Seen that way, the triage wasn’t close. The new area waits, not because it’s less valuable (I still can’t see its value from the outside), but because it resolves slower and I hold no altitude there yet, while on the conjecture I hold years of it and a key that just turned. That’s discipline, not leisure. The new area doesn’t wait because I can afford to dawdle; it waits because spending scarce judgment on the slower, un-advantaged climb while a nearly-finished, uniquely-held result sits open would be the wrong allocation.

I still don’t fully trust the result. Lots needs to be checked, I’ve written that phrase to myself a dozen times this week, and I mean it as more than caution.

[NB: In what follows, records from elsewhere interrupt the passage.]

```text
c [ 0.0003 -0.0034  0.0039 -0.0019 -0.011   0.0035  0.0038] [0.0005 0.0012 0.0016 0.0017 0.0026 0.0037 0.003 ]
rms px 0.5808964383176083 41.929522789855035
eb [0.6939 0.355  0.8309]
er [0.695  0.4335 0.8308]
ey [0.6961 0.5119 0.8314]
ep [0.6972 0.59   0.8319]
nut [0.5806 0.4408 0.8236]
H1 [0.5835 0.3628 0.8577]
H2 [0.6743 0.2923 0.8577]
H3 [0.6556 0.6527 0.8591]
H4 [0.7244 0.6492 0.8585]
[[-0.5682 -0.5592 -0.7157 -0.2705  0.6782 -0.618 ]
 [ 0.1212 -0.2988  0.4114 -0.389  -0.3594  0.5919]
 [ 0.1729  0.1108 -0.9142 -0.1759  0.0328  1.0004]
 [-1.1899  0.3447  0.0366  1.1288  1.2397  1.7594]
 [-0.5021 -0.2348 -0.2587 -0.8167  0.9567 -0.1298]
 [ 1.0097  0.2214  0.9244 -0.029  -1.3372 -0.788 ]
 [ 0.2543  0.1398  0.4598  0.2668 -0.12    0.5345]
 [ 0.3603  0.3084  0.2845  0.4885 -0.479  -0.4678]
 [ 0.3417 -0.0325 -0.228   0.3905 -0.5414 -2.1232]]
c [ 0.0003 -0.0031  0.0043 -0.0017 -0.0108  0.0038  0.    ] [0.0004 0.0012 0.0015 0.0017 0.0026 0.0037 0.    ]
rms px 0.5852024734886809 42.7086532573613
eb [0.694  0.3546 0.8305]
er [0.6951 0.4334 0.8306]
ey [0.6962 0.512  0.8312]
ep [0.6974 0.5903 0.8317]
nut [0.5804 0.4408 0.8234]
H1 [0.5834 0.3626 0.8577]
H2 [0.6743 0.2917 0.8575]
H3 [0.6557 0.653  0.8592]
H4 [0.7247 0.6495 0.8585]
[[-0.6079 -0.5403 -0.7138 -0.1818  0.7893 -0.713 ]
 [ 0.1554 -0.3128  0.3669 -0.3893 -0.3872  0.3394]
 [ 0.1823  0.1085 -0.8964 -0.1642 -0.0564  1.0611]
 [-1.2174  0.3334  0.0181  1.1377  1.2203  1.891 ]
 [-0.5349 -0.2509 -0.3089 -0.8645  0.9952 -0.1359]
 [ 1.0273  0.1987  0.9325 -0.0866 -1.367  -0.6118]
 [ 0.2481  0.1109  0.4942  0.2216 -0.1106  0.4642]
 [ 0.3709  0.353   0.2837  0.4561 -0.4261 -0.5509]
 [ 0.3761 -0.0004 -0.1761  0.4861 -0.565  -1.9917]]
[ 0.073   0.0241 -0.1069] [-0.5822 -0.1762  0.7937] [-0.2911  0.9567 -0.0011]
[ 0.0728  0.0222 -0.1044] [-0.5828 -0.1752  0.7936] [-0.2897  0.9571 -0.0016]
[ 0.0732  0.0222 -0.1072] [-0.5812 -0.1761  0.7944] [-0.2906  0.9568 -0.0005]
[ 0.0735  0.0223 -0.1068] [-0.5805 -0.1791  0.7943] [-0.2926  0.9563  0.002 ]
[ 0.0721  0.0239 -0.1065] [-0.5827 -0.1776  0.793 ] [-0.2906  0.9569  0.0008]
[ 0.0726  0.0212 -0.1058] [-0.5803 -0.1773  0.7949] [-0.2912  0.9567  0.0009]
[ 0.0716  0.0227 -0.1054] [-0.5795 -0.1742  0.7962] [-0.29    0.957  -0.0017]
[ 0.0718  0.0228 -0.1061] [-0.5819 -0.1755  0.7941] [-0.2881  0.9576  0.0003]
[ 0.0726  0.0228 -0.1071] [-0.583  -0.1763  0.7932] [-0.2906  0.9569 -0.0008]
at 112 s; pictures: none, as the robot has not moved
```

Verification used to be free. It came bundled with doing the computation yourself; by the time you’d ground through it by hand, you understood it well enough to trust it. Now the computation arrives pre-done and plausible-looking, and the understanding doesn’t come bundled anymore. It has to be added back, deliberately, as its own act. The faculty that now matters most, telling a real result from one that merely looks right, is exactly the one the tool doesn’t exercise for me. So I exercise it on purpose, or I lose it right when it has become the whole game.

There’s a version of this new world where you drown, where cheap exploration floods you with more plausible directions and plausible derivations than you can wade through, and the abundance that was supposed to carry you pulls you under instead. What keeps you afloat isn’t the tool. It’s the drawer, the taste to know which of its contents are worth a key, and the discipline to check what the key appears to open.

I may have gotten back a few years of work this week; if the checking holds. But only because I’d worked previously to put something in the drawer worth unlocking.